To internalize the vegan ideal, one has to come to terms with our speciesist treatment of other animals. In order to move forward, we can no longer treat certain feeling, breathing, sentient beings as if they exist solely to feed and clothe us.
Once we make this decision, the question remains of what to do with the animal-based items that are already in our lives, with the following options usually considered:
1. Use them until they wear out
2. Sell them
3. Give them away
4. Throw them away
5. Give them a decent burial
For many of us, the final decision we make is to actually lay them to rest, by burying them. Here’s why:
Using them until they wear out
To begin with, continuing to use non-vegan items can never be a viable option to those who see other animals not as resources but as individuals.

While this thought may seem ludicrous to some, only 75 years ago there were lampshades, paperweights, soap, seat covers, and other items made from the bodies of holocaust victims. Could any one of us imagine owning one of these items now, and continuing to use it in order to not “waste” it?
To those who believe that it’s wrong to use other animals for our own means, regardless of whether those beings are already dead, it is impossible to justify the use of animal based items because we “already bought them.” We cannot use the fat carved from their flesh to wash our own skin or the feathers plucked from their bodies to cushion our heads as we fall asleep at night.
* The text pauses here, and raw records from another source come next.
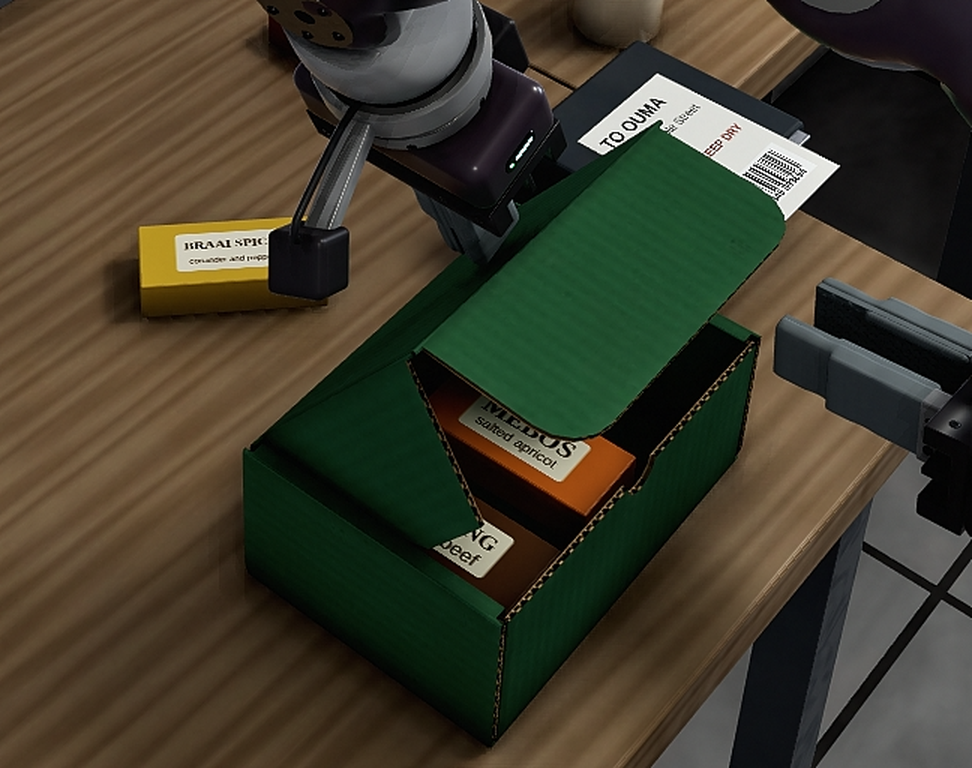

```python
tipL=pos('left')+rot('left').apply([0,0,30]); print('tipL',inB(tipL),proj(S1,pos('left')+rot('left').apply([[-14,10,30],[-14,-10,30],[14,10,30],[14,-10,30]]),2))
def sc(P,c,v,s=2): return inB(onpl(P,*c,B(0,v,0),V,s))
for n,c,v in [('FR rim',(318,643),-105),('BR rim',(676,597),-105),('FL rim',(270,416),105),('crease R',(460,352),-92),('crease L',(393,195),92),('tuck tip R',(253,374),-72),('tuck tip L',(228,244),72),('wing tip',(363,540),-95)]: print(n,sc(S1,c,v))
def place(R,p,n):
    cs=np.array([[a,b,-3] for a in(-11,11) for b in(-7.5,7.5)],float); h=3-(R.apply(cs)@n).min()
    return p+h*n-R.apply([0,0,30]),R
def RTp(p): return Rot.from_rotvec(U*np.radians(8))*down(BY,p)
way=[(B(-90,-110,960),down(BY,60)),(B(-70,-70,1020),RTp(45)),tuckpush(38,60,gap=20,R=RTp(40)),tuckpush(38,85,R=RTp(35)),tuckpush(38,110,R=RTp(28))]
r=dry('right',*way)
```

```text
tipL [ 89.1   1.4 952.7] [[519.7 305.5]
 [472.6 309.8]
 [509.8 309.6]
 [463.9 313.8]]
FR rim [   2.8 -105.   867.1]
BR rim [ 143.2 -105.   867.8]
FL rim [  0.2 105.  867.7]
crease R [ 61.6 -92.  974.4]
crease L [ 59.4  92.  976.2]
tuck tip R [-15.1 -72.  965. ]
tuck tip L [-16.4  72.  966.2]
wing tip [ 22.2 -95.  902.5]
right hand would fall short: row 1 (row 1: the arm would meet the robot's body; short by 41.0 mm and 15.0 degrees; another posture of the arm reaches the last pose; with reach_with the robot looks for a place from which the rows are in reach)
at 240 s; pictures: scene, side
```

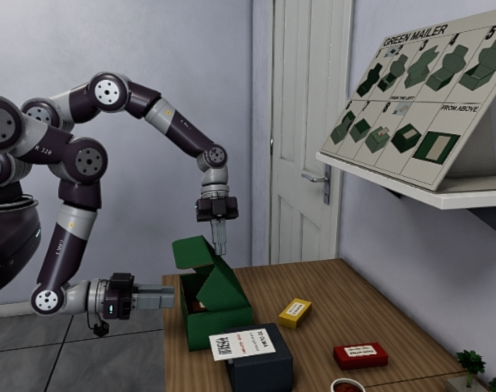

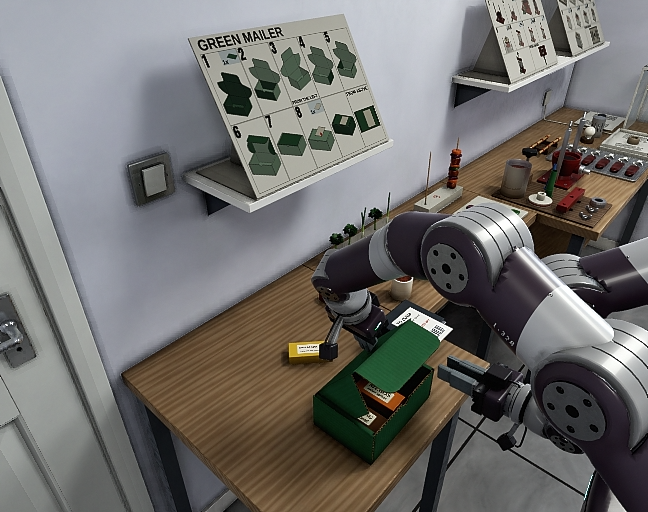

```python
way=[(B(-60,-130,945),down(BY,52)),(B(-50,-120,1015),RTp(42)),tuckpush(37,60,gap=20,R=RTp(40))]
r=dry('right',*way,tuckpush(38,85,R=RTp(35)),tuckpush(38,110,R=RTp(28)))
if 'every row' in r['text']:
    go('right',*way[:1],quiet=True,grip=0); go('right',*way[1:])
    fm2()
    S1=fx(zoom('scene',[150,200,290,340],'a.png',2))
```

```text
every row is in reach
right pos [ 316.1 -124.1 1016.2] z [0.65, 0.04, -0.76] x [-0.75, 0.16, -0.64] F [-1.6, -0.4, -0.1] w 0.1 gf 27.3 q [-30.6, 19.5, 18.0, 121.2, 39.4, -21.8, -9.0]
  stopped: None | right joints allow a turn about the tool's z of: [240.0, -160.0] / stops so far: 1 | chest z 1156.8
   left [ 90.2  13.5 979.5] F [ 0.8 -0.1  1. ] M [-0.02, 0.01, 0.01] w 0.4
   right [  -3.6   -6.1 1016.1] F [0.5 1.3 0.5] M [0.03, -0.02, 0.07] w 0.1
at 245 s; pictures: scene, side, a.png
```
The idea of laying body parts to rest can only appear wasteful when we think of those bodies as resources for use or consumption, and to keep any of these items in our lives requires us to perpetuate our own denial of what they truly were – part of another animal’s dead body.
Selling or giving them away
Many people make these choices with the mindset that they might be preventing someone from buying another animal-based item by providing them with a secondhand option. Some people also assuage their inner conflict by selling the items and giving the money to charity.
It feels wrong, however, to sell something that isn’t ours to take in the first place, even if we do give the money to charity. Would we sell a rescued rabbit’s pelt for a coat, even if he had died of natural causes? What about the skin of our recently deceased horse, to save someone buying shoes made from cows…? If these thoughts make us feel sick, selling another animal’s body parts should as well.
To give away these pieces of our nonvegan past seems to say:
It is not okay for me to wear these badges of our speciesist society, because I believe it is morally and ethically wrong for me to do so. But it is okay for you to wear these items, marked by death and cruelty though they may be.
To do anything other than bury them is to continue to act as if they are just items of clothing or “comfort” rather than parts of a dead body.
When we recognize that we are not burying a pair of shoes, but the skin off someone’s back, laying them to rest can help us lay our own past to rest, by finally giving some restitution to the individuals from whom those items were taken.
If we truly want to create a vegan world, free from cruelty and injustice, we cannot let our guilt or attachment to the past keep us from living this truth fully.
Let us commit to burying our entire non-vegan past in recognition that it is not right for us to own, sell or give away another animal’s body parts, as they were never ours to use in the first place.